February 22, 2013 - 15:55 AMT
Dell sues Philips for alleged price fixing

Dell Inc., the personal-computer maker poised for a $24.4 billion going-private buyout, sued a U.S. unit of Royal Philips Electronics NV for allegedly fixing the prices of cathode-ray tubes during the past two decades, Bloomberg reports.

Round Rock, Texas-based Dell contends Netherlands-based Philips officials between 1995 and 2007 conspired to artificially inflate prices for the older, bulky tubes, used in computer monitors before flat panels, according to a complaint filed Feb. 17 in federal court in Austin, Texas.

“Numerous other persons” injured by Philips and “co- conspirators” are plaintiffs in a series of similar lawsuits combined for pretrial purposes in a group antitrust case in federal court in Northern California, Dell lawyers said in the filing. The group contains more than 50 cases, the docket shows.

Beginning in 1995, agents for tube-makers had at least 500 meetings in locales such as Taiwan, South Korea, Thailand, China, the UK and Europe to discuss price guidelines, production, customer demand, market share, sales allocations and limiting competition, Dell lawyers contend in court papers.
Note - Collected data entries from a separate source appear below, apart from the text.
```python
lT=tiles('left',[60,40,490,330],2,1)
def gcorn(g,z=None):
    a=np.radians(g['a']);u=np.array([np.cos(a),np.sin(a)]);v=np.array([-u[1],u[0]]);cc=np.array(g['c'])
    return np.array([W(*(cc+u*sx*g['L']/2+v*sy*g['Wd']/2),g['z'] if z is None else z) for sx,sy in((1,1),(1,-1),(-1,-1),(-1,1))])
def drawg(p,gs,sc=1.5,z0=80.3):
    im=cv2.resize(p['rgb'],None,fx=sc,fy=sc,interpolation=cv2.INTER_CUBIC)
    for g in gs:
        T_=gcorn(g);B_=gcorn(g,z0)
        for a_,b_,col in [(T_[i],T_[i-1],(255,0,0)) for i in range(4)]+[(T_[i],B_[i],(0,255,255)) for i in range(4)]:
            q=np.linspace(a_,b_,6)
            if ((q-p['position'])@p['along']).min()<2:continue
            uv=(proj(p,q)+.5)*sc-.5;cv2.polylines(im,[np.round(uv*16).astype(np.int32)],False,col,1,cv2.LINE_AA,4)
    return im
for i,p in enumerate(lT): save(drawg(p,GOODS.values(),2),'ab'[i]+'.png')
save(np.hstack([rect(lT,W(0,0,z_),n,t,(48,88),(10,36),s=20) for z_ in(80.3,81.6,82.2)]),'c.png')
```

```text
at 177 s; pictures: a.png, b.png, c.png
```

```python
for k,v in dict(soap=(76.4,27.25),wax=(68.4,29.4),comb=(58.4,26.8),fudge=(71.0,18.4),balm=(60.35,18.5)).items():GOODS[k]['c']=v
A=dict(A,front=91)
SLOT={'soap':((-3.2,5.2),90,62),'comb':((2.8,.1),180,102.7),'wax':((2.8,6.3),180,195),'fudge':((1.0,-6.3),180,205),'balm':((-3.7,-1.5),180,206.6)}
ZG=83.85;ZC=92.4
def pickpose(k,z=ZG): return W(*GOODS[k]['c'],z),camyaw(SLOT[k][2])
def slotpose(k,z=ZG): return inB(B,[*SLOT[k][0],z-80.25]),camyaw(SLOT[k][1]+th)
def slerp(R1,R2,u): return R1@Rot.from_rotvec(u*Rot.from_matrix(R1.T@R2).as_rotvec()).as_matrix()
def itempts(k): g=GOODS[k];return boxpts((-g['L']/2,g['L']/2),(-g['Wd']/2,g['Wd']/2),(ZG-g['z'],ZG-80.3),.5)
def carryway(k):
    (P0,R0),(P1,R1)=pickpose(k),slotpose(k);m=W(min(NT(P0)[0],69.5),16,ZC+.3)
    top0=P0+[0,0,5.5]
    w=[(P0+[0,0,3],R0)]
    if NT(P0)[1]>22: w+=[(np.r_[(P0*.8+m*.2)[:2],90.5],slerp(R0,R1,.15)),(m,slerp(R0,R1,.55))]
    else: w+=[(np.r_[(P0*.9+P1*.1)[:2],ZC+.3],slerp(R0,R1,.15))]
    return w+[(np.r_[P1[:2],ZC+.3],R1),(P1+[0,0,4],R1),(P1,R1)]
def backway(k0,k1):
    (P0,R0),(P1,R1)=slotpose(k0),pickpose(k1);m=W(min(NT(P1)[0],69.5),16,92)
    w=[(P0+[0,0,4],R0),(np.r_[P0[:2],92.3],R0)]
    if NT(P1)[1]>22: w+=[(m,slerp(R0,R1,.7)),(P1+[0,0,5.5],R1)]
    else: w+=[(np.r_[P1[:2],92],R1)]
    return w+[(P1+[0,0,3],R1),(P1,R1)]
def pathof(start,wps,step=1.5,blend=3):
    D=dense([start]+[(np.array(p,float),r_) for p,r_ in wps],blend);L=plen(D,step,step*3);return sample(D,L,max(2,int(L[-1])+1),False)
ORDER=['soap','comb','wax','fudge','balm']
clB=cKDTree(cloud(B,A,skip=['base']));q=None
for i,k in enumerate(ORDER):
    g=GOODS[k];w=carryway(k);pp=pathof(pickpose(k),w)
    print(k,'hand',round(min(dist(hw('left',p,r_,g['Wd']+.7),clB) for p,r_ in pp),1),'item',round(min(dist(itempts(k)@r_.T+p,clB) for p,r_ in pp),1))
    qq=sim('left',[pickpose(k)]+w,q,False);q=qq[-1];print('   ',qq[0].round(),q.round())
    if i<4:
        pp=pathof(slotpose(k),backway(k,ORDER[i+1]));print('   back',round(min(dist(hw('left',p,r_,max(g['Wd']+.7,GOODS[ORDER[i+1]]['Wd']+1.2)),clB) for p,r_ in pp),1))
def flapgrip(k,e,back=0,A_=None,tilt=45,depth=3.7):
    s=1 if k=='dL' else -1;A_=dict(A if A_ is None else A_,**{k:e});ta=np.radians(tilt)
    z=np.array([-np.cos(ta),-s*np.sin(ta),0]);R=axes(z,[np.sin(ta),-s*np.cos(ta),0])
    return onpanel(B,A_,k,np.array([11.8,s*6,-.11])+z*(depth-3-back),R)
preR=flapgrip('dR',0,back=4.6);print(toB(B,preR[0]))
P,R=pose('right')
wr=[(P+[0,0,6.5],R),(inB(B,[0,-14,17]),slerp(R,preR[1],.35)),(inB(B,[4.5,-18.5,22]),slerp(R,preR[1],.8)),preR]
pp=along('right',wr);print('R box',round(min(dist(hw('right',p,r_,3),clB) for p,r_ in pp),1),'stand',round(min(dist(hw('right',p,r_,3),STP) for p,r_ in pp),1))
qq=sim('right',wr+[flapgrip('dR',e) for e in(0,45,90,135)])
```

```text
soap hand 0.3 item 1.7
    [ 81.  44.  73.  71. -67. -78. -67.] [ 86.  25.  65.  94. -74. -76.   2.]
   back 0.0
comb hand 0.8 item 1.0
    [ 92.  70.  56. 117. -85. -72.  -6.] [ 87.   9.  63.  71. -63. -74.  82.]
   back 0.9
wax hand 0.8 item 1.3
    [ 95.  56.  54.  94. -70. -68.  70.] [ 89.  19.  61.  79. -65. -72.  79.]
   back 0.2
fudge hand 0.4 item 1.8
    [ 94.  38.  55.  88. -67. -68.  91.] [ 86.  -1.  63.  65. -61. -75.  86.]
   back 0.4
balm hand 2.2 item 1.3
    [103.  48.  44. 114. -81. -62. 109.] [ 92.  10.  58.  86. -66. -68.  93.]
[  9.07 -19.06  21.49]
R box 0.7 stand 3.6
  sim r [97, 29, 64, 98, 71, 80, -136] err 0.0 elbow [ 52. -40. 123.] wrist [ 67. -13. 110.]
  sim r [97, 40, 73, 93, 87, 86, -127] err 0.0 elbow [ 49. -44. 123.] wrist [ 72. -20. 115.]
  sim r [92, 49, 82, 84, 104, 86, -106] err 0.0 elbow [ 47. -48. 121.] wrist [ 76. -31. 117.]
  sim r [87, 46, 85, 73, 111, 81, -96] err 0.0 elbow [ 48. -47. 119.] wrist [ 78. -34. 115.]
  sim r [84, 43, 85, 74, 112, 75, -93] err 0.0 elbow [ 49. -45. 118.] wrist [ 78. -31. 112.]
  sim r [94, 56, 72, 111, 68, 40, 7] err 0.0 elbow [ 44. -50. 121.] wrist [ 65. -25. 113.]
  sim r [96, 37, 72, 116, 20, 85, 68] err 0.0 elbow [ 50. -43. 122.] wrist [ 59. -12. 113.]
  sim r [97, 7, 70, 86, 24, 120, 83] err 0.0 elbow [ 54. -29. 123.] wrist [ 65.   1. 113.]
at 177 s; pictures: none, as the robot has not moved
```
In 2012, the European Commission fined companies including Philips and LG Electronics Inc. a record 1.47 billion euros ($1.9 billion) over alleged CRT price-fixing.

In the Texas case, Dell seeks a jury trial, legal fees and unspecified triple damages.

“We can confirm that Dell has filed a complaint in the pending CRT litigation in the United States,” Mark Stephenson, a spokesman for Philips, said today in an e-mail. “As this is an ongoing legal case, we cannot comment in more detail.”